Problem Info
2017 Open Contest Silver #2 Bovine Genomics
My Work
C++ Code
#include <bits/stdc++.h>
using namespace std;
int location(char gene) {
if (gene == 'A') {
return 0;
}
else if (gene == 'C') {
return 1;
}
else if (gene == 'G') {
return 2;
}
else {
return 3;
}
}
int main() {
ifstream fin("cownomics.in");
ofstream fout("cownomics.out");
int N, M; fin >> N >> M;
int spotty[4][M], plain[4][M]; // made a 2D array to keep track of the DNAs
string cow;
// set everything to 0 to begin with
for (int i = 0; i < M; i++) {
spotty[0][i] = 0;
spotty[1][i] = 0;
spotty[2][i] = 0;
spotty[3][i] = 0;
plain[0][i] = 0;
plain[1][i] = 0;
plain[2][i] = 0;
plain[3][i] = 0;
}
for (int i = 0; i < N; i++) {
fin >> cow;
for (int j = 0; j < M; j++) {
spotty[location(cow[j])][j] = 1; // if at j-th string this occurs on a spotty cow, change it to 1
}
}
for (int i = 0; i < N; i++) {
fin >> cow;
for (int j = 0; j < M; j++) {
plain[location(cow[j])][j] = 1;
}
}
int counter = 0; // keep track of the total number of ways
int possibility[64] = {};
int one = 1;
for (int i = 0; i < M; i++) { // the first location
for (int j = 0; j < i; j++) { // the second location, we only need to search from 0 to i because order does not matter
for (int k = 0; k < j; k++) { // the third location
for (int p = 0; p < 64; p++) { // reset all possibilities
possibility[p] = 0;
}
one = 1; // reset the single cow possibility
for (int a = 0; a < 4; a++) {
for (int b = 0; b < 4; b++) {
for (int c = 0; c < 4; c++) {
if (spotty[a][i] && spotty[b][j] && spotty[c][k]) { // if the three-letters occurs at each position
possibility[16*a + 4*b + c] = 1; // assign a unique value for each combination
}
}
}
}
for (int a = 0; a < 4; a++) {
for (int b = 0; b < 4; b++) {
for (int c = 0; c < 4; c++) {
if (plain[a][i] && plain[b][j] && plain[c][k] && possibility[16*a + 4*b + c]) { // if the three-letters occurs at each position in both spotty AND plain, it cannot be used to explain
one = 0; // false
break; // we don't need to search anymore (technically we can break out of three loops but I don't feel like making another variable/function)
}
}
}
}
if (one) {
counter++; // if it can be explained, then add the counter by 1
}
}
}
}
fout << counter; // write the counter to the file
return 0;
}
The code basically completely searches every group of three.

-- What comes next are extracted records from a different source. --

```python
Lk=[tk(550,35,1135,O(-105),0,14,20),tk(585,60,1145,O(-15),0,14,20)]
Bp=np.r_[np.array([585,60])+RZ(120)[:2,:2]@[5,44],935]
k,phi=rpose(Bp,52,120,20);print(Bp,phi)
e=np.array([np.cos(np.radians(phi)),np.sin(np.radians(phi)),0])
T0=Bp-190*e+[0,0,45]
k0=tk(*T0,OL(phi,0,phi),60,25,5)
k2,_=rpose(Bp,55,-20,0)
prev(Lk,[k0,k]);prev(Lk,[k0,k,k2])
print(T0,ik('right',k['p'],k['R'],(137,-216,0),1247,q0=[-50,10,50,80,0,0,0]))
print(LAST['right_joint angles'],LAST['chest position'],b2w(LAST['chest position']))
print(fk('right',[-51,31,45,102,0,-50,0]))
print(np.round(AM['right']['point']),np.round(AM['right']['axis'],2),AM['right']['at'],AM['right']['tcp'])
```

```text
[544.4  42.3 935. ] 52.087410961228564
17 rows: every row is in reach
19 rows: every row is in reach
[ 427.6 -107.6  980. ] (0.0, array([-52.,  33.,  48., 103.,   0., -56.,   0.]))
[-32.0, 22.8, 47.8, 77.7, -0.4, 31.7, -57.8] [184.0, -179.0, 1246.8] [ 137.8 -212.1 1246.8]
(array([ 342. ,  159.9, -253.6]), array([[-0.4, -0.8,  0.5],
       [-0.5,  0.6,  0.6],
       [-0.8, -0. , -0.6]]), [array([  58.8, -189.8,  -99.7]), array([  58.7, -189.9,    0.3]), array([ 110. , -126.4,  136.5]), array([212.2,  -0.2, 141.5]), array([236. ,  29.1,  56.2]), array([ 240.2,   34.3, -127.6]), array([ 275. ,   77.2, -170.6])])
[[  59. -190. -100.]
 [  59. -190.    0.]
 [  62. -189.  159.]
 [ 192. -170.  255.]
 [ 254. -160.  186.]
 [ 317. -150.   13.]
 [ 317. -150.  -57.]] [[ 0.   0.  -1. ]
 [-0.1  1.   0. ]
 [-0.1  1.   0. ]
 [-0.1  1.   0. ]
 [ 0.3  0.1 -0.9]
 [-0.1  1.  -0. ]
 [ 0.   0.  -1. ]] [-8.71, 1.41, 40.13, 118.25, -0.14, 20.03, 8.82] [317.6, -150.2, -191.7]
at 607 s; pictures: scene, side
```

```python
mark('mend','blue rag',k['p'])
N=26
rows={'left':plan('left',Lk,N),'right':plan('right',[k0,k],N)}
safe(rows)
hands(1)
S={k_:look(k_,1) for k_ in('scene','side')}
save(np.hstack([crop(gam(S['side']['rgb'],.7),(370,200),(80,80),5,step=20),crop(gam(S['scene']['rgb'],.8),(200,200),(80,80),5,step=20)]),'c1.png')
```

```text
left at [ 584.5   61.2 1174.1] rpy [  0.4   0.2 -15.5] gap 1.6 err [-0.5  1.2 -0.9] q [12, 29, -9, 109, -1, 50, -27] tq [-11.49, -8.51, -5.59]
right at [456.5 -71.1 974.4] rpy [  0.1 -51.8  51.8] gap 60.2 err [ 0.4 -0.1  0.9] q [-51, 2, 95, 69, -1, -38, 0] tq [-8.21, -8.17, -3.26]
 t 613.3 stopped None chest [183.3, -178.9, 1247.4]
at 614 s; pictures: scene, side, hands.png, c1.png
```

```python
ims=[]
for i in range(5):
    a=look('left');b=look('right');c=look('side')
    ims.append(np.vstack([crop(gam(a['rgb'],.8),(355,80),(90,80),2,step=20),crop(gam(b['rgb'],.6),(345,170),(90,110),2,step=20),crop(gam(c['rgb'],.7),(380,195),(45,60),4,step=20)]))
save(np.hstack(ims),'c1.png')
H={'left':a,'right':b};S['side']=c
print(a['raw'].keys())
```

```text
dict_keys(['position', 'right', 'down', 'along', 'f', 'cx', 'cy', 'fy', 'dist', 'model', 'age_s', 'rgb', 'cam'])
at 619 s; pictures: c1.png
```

If the same code does not repeat, increment counter by 1, and do nothing if it does. At the end, write the counter value to the file.
What I’ve Tried
I tried basically everything in trying to debug and I don’t see any logic errors. This question does appear at usaco.guide, but I can’t read java which is the only language the sol provides.
Question
I cannot get the sample test case right (repeated outputting 21 while the answer is 22) after trying everything. I manually downloaded the rest of the test cases and got 8/9 on those. Can someone help me debug? Thanks.